On Fri, Jan 11, 2002 at 06:45:05AM +0100, Thierry Godefroy wrote:
 
> NOT AT ALL !!!   This is perfectly documented: the documentation for the
> IOSS (see the QDOS/SMS reference manual) DOES says that A0 must stay
> unchanged or at least be restored if the device driver did not recognize
> its own device in the name during an open call, and it also says that
> this is because A0 is reused after by the other device drivers.

there are enough examples where some registers weren't preserved across
trap calls by QDOS which are now preserved in Minerva and maybe SMSQ. 
Nowhere is it stated that it is allowed to change a0 and expect meaningfull
results - actually you are saying it very clearly in the quoted paragraph.

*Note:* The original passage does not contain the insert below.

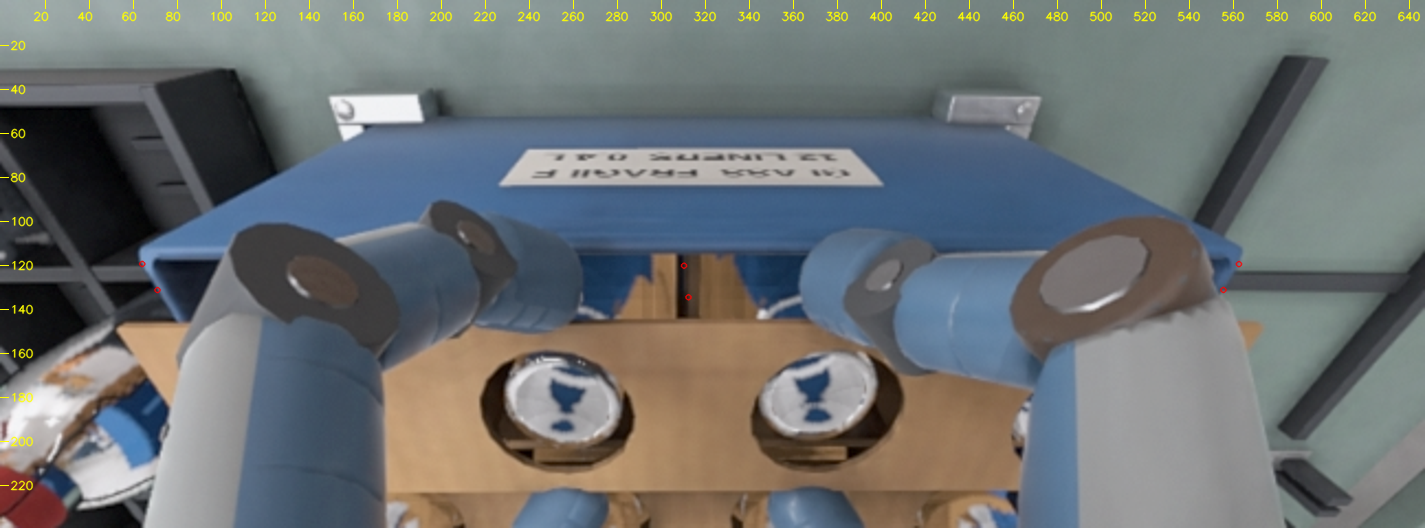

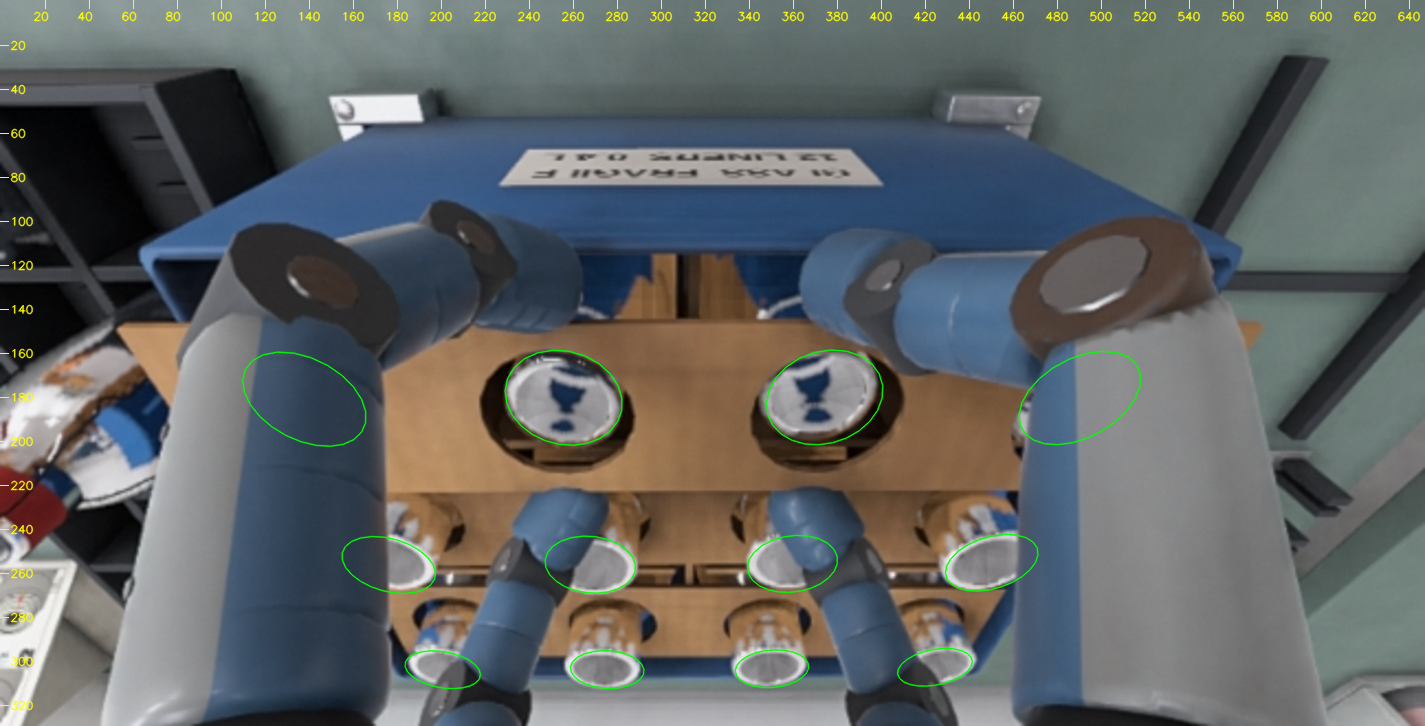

> > why this complication? The IOSS will be of very little help for you, all 
> > "facilites" it provides are usefull only for very limited filesystems
> > like the original MDV one. Instead it limits unnecessarily 'key' and
> > uses valuable drive definition blocks which are still very limited 
> > resource.
> 
> I NEED to implement it as a legal directory device driver for a few reason:
> at the user (and utility programmers) level, you must register it so or
> the device (here cdr1_) will never be found as a mass storage (e.g. in
> QPAC2 or Cueshell).

fine, a DDEV that gets never called for io.open will do the same job,
iirc this has been done a few time.

>        At the driver programming level, I will use (although
> differently than TT does) the slave blocks for caching (in fact caching
> will occur ONLY when less than a CD-R data block (=2048 bytes) read is
> requested).

good luck with that part.. my impression is that it might be easier
and safer to use completely custom buffering.